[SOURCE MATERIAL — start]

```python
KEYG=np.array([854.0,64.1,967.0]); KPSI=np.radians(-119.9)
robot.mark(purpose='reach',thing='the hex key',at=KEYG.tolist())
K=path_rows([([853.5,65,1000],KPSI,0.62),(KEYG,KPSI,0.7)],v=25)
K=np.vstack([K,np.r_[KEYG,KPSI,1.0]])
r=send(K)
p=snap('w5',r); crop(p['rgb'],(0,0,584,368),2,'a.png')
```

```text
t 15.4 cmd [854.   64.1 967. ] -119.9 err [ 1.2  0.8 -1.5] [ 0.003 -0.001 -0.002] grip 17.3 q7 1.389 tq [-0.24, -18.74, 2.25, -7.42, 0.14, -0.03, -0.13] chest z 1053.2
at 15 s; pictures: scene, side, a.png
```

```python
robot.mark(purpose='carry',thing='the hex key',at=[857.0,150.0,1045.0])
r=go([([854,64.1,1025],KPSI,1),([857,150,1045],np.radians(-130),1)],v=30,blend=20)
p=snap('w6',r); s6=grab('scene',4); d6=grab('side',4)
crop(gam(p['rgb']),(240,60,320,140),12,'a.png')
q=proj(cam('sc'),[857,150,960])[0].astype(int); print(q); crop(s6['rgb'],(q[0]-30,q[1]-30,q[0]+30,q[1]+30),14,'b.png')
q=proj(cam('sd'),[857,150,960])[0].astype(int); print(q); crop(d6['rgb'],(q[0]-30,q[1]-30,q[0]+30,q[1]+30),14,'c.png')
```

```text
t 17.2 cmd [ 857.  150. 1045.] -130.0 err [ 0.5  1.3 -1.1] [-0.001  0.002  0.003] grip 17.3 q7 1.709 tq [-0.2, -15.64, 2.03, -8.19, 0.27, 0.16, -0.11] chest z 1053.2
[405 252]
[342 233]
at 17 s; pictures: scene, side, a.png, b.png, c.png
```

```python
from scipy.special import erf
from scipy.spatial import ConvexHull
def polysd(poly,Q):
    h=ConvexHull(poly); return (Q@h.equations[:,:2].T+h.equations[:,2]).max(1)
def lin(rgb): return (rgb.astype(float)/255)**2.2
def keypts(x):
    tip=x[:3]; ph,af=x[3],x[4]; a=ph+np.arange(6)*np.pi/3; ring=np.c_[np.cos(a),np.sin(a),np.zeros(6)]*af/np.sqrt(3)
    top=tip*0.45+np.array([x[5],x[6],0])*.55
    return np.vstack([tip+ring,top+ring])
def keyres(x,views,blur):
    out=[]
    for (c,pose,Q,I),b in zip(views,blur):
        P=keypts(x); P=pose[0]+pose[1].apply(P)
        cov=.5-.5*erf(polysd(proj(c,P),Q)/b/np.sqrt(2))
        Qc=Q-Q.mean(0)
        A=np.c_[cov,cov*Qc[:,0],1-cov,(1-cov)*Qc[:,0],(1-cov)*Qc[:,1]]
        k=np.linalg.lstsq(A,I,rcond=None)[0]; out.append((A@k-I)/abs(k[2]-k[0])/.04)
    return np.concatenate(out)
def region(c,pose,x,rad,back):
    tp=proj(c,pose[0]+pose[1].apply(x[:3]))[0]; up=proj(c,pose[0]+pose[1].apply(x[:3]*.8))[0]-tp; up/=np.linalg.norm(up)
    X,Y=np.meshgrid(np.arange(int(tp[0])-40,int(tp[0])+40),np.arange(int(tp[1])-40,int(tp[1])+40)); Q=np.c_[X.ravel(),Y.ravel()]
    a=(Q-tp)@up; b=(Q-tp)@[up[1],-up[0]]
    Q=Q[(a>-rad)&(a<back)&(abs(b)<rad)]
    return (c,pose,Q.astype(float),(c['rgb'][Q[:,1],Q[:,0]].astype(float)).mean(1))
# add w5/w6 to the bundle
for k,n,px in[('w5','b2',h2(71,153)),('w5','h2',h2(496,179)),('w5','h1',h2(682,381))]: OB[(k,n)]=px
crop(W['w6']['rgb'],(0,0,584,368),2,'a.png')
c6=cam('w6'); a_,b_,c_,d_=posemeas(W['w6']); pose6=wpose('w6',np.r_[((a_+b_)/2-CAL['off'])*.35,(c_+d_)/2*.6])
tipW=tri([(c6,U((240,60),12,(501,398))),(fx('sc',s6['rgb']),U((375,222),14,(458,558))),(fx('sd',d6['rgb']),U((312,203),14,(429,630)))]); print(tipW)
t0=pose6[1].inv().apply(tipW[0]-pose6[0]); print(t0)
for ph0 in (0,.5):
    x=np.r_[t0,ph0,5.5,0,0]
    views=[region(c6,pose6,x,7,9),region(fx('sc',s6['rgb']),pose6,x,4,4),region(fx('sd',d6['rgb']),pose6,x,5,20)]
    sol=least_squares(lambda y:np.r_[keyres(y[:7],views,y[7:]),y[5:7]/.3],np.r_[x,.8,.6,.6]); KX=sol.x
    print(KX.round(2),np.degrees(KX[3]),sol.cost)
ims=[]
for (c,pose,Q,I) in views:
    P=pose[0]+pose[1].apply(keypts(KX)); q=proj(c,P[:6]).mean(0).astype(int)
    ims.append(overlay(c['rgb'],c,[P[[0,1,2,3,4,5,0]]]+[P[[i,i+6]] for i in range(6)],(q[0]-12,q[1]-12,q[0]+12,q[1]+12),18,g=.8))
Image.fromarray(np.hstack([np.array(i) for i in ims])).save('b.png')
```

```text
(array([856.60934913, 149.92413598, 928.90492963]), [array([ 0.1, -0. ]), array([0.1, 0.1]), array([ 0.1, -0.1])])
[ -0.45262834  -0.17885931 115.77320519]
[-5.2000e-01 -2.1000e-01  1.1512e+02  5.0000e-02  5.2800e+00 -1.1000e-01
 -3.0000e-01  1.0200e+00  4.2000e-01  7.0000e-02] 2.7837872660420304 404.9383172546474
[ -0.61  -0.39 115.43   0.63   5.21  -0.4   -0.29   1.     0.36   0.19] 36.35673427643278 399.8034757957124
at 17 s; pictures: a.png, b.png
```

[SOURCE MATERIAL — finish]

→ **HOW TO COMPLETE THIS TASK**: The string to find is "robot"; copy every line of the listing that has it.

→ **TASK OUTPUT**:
robot.mark(purpose='reach',thing='the hex key',at=KEYG.tolist())
robot.mark(purpose='carry',thing='the hex key',at=[857.0,150.0,1045.0])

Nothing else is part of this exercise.